Saturday, May 09, 2009

Why YAHOO.util.Event.onContentReady is better than document.observe('dom:loaded')

I am doing a lot of heavy AJAX stuff in a project I am working on. I really like prototype, and was using document.observe('dom:loaded') to bootstrap my javascript. Using this method prevents the "operation aborted" error in IE and allows you to defer javascript processing until the DOM is fully loaded, making your web page seem load a bit faster for the user as well.
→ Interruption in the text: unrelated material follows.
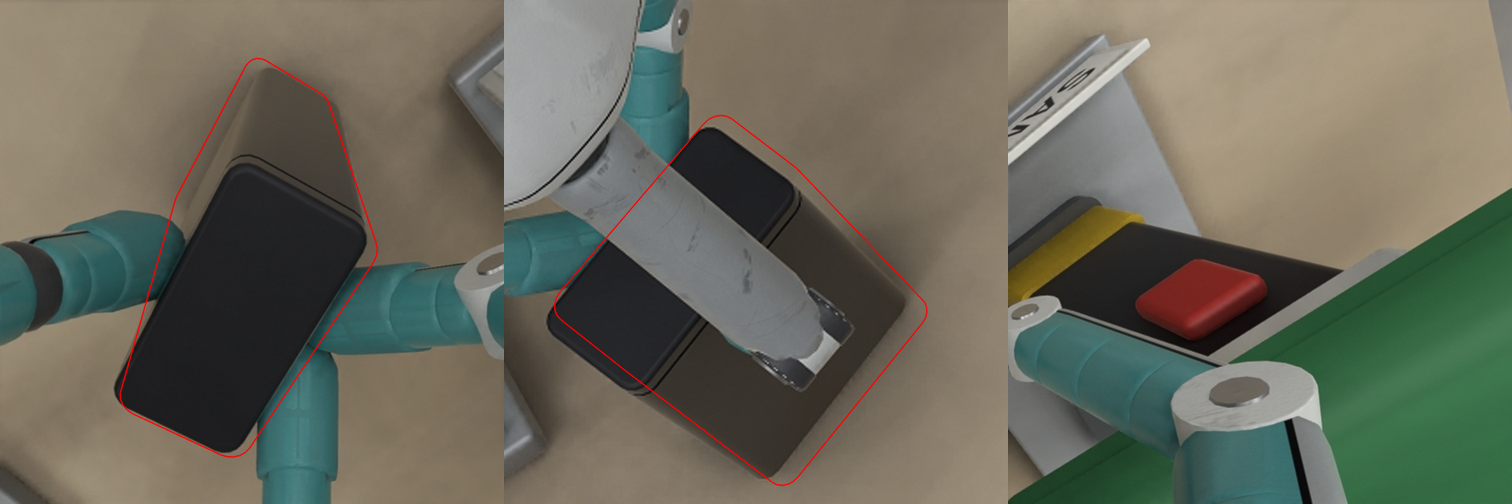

In this current project, I am loading up a web page in a DHTML dialog using a custom subclass of YUI's Dialog object. The sub-page I'm loading includes the document.observe('dom:loaded') bootstrapping code. Since this all happens on-page via AJAX, the dom:loaded event never gets called for the sub-page, so the sub-page never gets its Javascript bootstrapped!
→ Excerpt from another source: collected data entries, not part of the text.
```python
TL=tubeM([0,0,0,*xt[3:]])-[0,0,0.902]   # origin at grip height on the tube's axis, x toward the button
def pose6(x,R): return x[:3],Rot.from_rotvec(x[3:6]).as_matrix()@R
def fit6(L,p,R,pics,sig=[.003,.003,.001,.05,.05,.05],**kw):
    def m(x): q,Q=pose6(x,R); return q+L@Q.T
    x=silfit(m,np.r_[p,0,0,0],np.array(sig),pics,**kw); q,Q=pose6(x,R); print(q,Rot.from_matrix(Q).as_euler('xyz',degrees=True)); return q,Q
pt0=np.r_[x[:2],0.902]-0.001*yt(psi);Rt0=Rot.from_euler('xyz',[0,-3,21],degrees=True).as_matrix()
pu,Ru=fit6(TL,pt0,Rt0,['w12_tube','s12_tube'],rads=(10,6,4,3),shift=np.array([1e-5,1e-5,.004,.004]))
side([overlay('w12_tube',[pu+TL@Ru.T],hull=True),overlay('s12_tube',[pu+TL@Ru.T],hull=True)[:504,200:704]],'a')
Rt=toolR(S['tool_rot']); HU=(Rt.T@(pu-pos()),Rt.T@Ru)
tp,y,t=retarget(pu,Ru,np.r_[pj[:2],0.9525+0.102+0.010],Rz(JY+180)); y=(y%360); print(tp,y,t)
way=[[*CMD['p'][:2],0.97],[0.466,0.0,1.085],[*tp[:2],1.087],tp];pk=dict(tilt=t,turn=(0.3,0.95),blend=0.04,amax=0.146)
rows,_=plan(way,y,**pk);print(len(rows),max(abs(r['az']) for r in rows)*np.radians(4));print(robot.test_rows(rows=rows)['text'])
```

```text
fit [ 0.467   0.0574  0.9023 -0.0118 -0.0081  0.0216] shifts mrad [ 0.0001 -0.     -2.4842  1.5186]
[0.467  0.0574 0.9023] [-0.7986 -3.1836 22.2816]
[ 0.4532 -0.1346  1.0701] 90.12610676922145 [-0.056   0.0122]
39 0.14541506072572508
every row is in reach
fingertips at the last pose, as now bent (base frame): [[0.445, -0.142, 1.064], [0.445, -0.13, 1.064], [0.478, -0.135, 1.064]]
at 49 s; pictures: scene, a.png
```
YUI's YAHOO.util.Event.onContentReady is just like dom:loaded, but much more flexible. It can be called at any time (before or after the DOM is Ready) and will either fire immediately, or later on, once your requested content is detected. It does this by periodically scanning the DOM for your element for some # of seconds after being called.

In this case, it's a simple swap-out from document.observe('dom:loaded') to YAHOO.util.Event.onContentReady() and the problem is solved!

If you are doing absurd on-page AJAX and loading up other HTML+JS content in your app this technique could be a real life-saver.